Notes from How to write Parallel Programs: A First Course
| How To Write Parallel Programs |
Why did I read this book?
Cpu counts are going up, and the way we write software is gonna change - take a look at The free lunch is over . While that was penned three (four?) years ago, the way we really design software (if you are not a video game developer or something) hasn't changed all that much.
This is going to have to change eventually if we want our software to ever use the computing power that really is out there. What are we gonna do? Well as the above article points out, guys like me are gonna have to change how they think about implementing software. So ...
I read a really short review somewhere and I had to get the book.
Parallel programming
The book talks about a coordination language called Linda, which looks like to me as if it was cooked up in Lisp. The basic idea behind Linda is that you have this database called a tuple store (or space), and you have all processes interact by means of this database.
There are only a few commands and you can 'search' the database using variables as you would in prolog.
example:
in("test", 1, ?x)
so that would find a tuple of length 3 in the database and it would match any tuple with "test" in the first position and 1 in the second and whatever in the third. If it can't find anything, the default behavior is to block as we are expecting for it to turn up at some point.
Another method is to insert something in the tuple store:
out("test", 1, 1)
The third method is eval. Eval basically starts a new thread (in some implementations, groups of threads) and it eventually adds the tuple into the space:
eval("test", 1, somefunction(x))
so this would go run a new thread, evaluate somefunction in that thread and put the tuple in the store. This will not bock the parent.

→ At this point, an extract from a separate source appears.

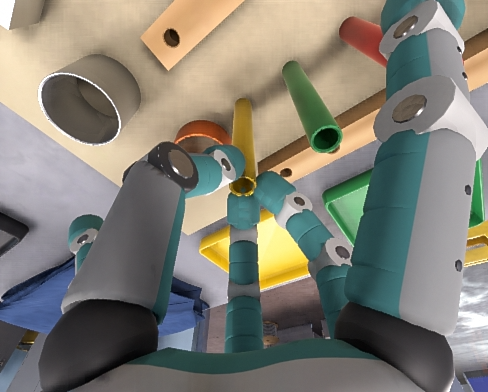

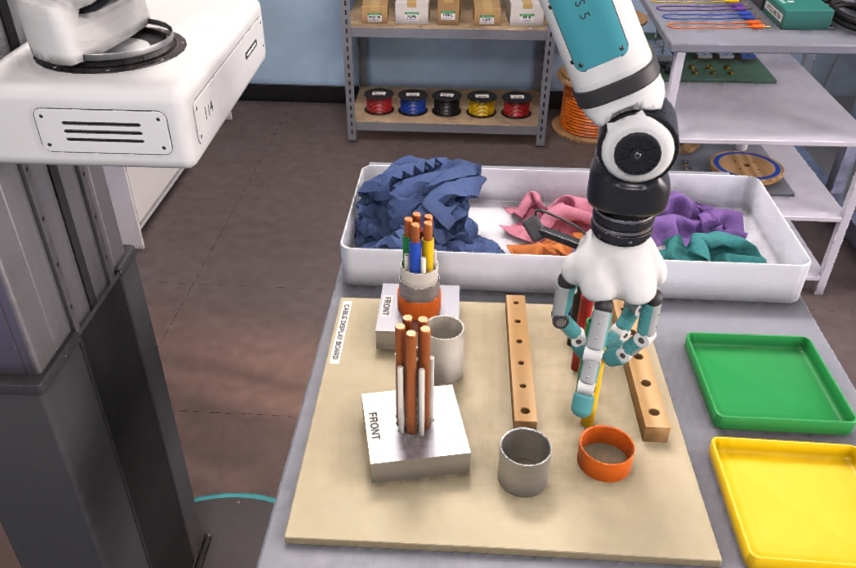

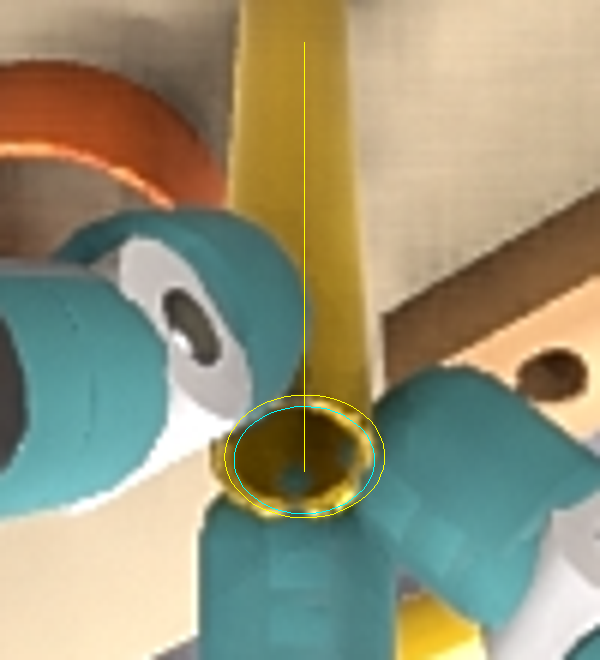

There are other operators, but these are the three main ones. It is not intended to be a full language, just a 'bolt on' to an existing one.
That's it.
Basic paradigms when writing parallel programs
The book used the metaphor of a house and how you would sequence the workers to work on the house.
Result
Here you take every part of a house by section and you would assign a worker to one section, no matter what might be involved. For example, you might assign a worker a 'bedroom' and the worker would do everything for the bedroom, including framing, the wiring, the carpet, everything.
This would possibly run into problems because any workers given simple jobs might get done before the ones with complex jobs (i.e. kitchen, bathroom) and then you would have workers just sitting around.
Specialist
Here you would build a house like we typically do, that is you would have the plumber do the plumbing, the carpenter do the framing, the guy with the big whopping machines dig out the basement. etc.
Of course here you have the problem (assuming you only want to build one house) that you have a all the roofers waiting around on the guys with the big whopping machines and the carpenters. (ok the metaphor breaks down)
Agenda
Here you have all the workers line up and dish out the next thing that needs to be done. If you are building a foundation, you can have all the workers line up and bring a block to the building, apply mortar and then go back and do the next thing. Each worker will need to be told precisely what to do and it assumes all workers are equally adept at doing all the jobs.
Model substitution
According to the book, (at least in the software world) if one model fits the problem domain right, but is inefficient, we can (and this was important) substitute any of the methods for any of the others. We do this to fit the run-time environment that we are actually operating in, whatever is the most efficient. ( the book goes through several examples)
Granularity knobs
Another important point in the book is that each run-time environment is different from the next. We may actually be running on a one-processor computer, or we may be trying to solve on a supercomputer with a gazillion cores. The run-time dynamics of each system is going to vary by quite a bit. The book shows several examples where we may only use a fraction of the resources for certain parts of the problem, but could use more than we have for other parts of the problem.
To address the situation, they suggest granularity knobs, or regulating how much each subprocess could do at once, and ideally make this a dynamic property during execution. To use our house analogy, you might make more progress if each person brings 3 blocks to the house instead of one, but you might not make much progress at all if you make them bring 1000 blocks at a time.
Wrapping it up
This was an interesting book (available online btw) that helped to think about parallel programming. It would be interesting to try to write Linda in Lisp (or clojure?). It would also be interesting to also try some functional methods to parallel programming (haskell comes to mind), and compare them to the actor model that is presented in the erlang book. Each one of them should be able to implement the ideas contained in this book, if not Linda itself.